Mr McCallum you are convicted on all matters to which you have pleaded guilty. I make the following orders:
1 In respect to counts 1, 2 and 3 on complaint 3259/21, you are fined the sum of $1,000, such sum to be payable within 28 days. Pursuant to s 194(1) of the Firearms Act, I order the items referred to in paragraph 23 of the State’s statement of facts, and which are recorded on Tasmania Police Property Seizure Record receipt number 191358 as items 4, 5, 6 and 7, be forfeited to the State.
2 In respect to counts 1 and 2 on complaint 3258/21, I convict you and sentence you to five months’ imprisonment. The whole of that sentence will be suspended on condition that you commit no offence punishable by imprisonment for a period of two years.
3 I also make a community corrections order for a period of 12 months. I impose the core conditions. Additionally there will be the following special condition:
(a) That you submit to the directions of a probation officer with respect to engagement with medical practitioners, including psychologists and psychiatrists.

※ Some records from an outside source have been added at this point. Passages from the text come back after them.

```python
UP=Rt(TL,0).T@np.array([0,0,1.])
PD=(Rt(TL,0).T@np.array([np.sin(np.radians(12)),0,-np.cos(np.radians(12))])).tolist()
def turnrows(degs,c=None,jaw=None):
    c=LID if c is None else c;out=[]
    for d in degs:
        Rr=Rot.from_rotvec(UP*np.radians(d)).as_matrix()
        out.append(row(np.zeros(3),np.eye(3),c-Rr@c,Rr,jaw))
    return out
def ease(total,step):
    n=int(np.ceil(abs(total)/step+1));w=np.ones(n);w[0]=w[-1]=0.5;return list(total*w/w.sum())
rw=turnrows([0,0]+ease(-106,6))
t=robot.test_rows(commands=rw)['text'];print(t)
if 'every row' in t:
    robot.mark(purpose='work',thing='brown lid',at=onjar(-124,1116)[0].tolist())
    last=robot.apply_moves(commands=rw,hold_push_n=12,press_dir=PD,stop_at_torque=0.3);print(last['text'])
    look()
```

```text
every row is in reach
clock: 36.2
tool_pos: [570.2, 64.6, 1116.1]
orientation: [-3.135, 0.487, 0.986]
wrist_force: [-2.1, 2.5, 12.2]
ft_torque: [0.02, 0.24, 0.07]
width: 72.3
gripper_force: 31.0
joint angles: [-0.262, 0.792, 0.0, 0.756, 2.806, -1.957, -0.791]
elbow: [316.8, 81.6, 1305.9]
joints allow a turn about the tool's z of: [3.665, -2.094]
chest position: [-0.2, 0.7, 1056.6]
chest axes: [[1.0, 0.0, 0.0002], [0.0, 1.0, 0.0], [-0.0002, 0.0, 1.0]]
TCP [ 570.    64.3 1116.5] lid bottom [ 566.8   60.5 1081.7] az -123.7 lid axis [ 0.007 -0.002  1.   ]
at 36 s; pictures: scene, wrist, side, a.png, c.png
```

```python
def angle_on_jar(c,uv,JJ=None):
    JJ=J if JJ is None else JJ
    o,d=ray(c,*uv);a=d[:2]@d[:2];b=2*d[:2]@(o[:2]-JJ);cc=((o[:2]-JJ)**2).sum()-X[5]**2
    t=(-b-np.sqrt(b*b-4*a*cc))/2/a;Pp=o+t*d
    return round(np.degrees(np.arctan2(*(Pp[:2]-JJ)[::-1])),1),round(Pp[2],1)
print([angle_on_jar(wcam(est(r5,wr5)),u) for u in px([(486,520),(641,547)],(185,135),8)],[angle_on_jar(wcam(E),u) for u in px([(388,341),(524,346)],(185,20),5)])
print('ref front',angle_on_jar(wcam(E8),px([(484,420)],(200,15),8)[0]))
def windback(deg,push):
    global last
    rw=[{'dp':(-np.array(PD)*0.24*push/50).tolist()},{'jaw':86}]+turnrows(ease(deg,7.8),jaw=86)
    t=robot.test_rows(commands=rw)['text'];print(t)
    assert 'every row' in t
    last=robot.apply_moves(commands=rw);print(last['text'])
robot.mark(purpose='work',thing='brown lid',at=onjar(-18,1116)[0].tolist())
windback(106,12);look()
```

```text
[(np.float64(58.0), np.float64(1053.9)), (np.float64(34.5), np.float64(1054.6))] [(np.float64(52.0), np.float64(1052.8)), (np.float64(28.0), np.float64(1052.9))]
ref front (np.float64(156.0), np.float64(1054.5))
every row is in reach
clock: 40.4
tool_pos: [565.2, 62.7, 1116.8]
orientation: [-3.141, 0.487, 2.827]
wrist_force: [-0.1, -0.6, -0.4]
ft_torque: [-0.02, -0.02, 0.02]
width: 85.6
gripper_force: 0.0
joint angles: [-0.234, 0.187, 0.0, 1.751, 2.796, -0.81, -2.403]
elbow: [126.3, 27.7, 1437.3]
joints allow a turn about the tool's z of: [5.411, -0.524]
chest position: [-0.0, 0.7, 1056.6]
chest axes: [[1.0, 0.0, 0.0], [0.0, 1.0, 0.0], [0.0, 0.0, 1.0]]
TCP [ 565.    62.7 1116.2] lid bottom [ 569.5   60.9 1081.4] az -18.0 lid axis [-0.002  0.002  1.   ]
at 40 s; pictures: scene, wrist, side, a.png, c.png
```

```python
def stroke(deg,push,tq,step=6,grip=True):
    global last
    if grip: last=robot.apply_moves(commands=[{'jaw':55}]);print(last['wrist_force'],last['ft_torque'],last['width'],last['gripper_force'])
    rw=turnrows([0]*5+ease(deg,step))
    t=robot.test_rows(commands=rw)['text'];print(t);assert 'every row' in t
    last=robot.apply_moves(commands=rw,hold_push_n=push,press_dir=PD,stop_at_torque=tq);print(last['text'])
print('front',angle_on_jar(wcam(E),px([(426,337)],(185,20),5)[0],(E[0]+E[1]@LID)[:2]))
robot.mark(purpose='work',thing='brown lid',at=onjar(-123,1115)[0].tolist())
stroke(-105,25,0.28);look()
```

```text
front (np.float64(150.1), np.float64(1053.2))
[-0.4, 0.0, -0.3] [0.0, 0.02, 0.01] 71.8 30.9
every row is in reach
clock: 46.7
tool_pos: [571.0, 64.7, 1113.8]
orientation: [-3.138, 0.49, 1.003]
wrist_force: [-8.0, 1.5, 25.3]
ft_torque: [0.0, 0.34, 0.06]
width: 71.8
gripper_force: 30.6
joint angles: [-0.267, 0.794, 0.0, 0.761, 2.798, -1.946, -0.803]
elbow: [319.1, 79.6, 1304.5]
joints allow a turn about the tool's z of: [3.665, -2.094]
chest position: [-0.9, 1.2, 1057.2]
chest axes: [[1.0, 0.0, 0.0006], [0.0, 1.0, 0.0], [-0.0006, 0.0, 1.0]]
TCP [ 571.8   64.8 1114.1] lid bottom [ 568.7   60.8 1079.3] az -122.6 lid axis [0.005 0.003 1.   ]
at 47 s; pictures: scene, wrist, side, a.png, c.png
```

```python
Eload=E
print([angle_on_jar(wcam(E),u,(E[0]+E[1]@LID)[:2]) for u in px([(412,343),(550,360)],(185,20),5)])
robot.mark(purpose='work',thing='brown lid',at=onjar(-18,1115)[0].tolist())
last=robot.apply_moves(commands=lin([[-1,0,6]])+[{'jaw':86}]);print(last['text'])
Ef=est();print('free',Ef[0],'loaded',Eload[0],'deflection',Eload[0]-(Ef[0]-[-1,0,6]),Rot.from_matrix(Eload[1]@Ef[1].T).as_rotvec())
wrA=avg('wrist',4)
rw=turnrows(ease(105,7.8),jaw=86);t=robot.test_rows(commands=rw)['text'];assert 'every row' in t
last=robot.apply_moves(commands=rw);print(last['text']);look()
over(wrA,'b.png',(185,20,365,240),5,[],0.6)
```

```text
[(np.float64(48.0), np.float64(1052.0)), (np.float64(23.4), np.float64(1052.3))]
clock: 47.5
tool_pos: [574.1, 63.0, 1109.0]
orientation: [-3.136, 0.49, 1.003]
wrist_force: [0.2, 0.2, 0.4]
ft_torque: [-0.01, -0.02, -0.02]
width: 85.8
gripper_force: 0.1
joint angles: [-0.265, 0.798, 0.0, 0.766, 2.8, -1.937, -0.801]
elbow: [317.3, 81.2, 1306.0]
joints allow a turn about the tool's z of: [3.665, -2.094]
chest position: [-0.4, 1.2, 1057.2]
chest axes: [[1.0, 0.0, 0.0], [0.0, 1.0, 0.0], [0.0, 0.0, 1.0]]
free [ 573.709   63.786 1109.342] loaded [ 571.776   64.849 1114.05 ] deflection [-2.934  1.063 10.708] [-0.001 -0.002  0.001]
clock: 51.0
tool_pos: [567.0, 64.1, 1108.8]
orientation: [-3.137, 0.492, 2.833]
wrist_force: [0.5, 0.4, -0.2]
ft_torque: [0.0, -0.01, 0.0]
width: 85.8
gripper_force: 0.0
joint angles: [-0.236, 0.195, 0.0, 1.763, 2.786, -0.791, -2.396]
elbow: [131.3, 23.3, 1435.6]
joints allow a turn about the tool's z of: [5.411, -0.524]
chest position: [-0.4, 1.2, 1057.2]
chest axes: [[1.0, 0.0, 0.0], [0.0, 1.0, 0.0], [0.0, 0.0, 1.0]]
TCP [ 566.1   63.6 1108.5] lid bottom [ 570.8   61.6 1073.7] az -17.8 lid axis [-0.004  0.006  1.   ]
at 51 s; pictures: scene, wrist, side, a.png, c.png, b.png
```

This is a reportable offence under the Community Protection (Offender Reporting) Act 2005. Possession and accessing child exploitation material are Class 1 offences. I have regard to the matters identified in s 10 of the Act. I am not satisfied that you do not pose a risk of committing a reportable offence within the meaning of that term in the Community Protection (Offender Reporting) Act in the future. I therefore make an order directing that the Registrar cause you name to be placed on the register, and that you comply with the reporting obligations under that Act for a period of four years from today’s date.
I make a forfeiture order pursuant to s 130F(4) of the Criminal Code that the Acer laptop computer, Toshiba 1 hard drive, Toshiba 2 hard drive and Hitachi hard drive be forfeited to the State.
Mr McCallum you must understand that if you do commit an offence punishable by imprisonment you can be brought back to this Court and an application made that you serve the suspended term of imprisonment I have just imposed. The law is that a judge has to activate that sentence unless it is unjust to do so.